Upaya ini diwujudkan melalui Workshop Penguatan Kapasitas Forum Kecamatan Sehat dan Kelompok Kerja (Pokja) Desa Sehat, yang digelar pada Jumat (5/12/25) di Ruang Rapat Pulau Inspirasi Bapperida Kotabaru.
Kepala Bapperida Kotabaru, Ir. Rurien Srihardjanti, menegaskan bahwa keikutsertaan Kotabaru dalam penilaian KKS 2027 adalah sebuah keharusan, karena Kotabaru termasuk daerah di Kalimantan Selatan yang belum pernah mengikuti penilaian bergengsi ini.
“Saat ini, capaian Open Defecation Free (ODF) Kotabaru berada di angka 79 persen. Kita tinggal mengejar menjadi 80 persen sebagai syarat utama untuk ikut penilaian KKS,” ujar Rurien.
Selain ODF, Rurien menekankan pentingnya kelengkapan data dan pembentukan kelembagaan forum hingga tingkat desa sebagai pekerjaan rumah yang harus segera diselesaikan bersama. Ia juga menyoroti pentingnya penerapan satu data terpadu lintas sektor sebagai basis perencanaan pembangunan untuk pemenuhan sembilan tatanan KKS.
Narasumber dari Dinas Kesehatan Kotabaru, H. Sugianor, menyampaikan kabar baik terkait capaian ODF. Hingga akhir 2025, desa-desa yang telah mencapai ODF di Kotabaru telah menyentuh angka 80 persen, sehingga secara teknis sudah memenuhi syarat pengajuan sertifikasi ODF tingkat kabupaten.
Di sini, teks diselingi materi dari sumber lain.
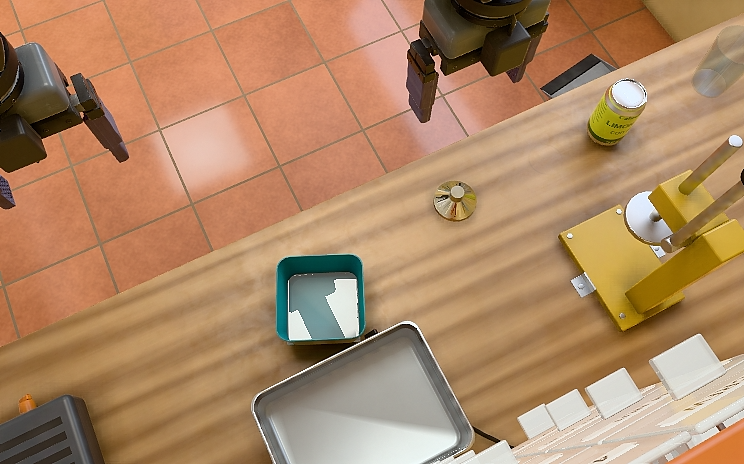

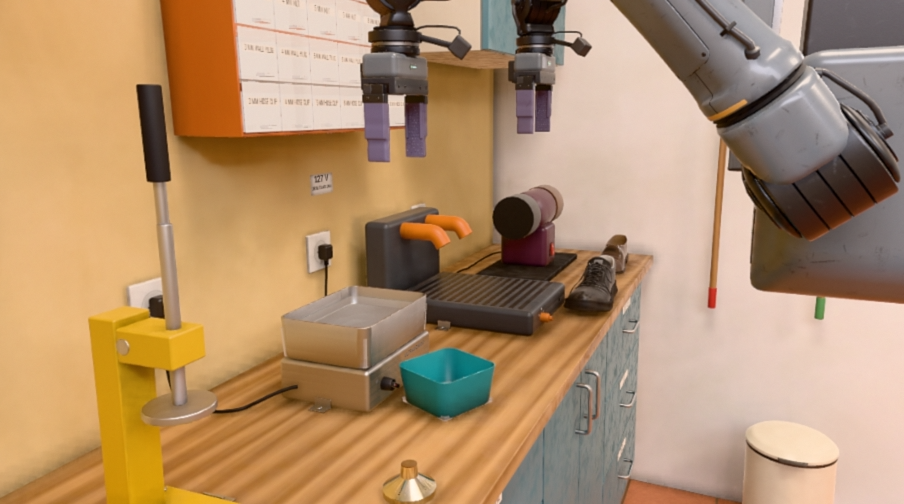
Namun, Sugianor mengingatkan tantangan selanjutnya, yakni pembentukan Forum Kecamatan Sehat dan Pokja Desa Sehat minimal 50 persen dari total kecamatan dan desa, sebagai syarat mutlak kesiapan penilaian KKS 2027.
“Hingga saat ini, pembentukan kelembagaan masih perlu percepatan. Ini menjadi tugas bersama agar target dapat tercapai tepat waktu,” jelasnya.
Sugianor menambahkan, Penilaian KKS mencakup sembilan tatanan yang menuntut kolaborasi lintas sektor, antara lain Kehidupan Masyarakat Sehat Mandiri, Permukiman dan Fasilitas Umum, Satuan Pendidikan, Pasar Sehat, Pariwisata Sehat, hingga Penanggulangan Bencana.
Perwakilan Ketua Forum Kabupaten/Kota Sehat (FKKS) Kotabaru, H. Kamaruz Zaman, menyebut bahwa fokus utama bukan semata-mata mengejar penghargaan, melainkan memastikan Kotabaru dapat masuk dalam sistem penilaian resmi KKS.
Dari total 22 kecamatan dan lebih dari 200 desa, masih sebagian yang telah memiliki forum dan Pokja. Padahal syarat minimalnya adalah 50 persen pembentukan kelembagaan.
“Kondisi geografis Kotabaru yang sangat luas menjadi tantangan tersendiri. Namun dengan kolaborasi semua pihak, kami optimistis target ini bisa tercapai,” ungkap Kamaruz Zaman.
Workshop ini merupakan pelaksanaan regional keempat dan dihadiri perwakilan empat kecamatan, yakni Pulau Laut Selatan, Pulau Laut Kepulauan, Pulau Laut Barat, dan Tanjung Selayar, serta perwakilan SKPD vital lainnya.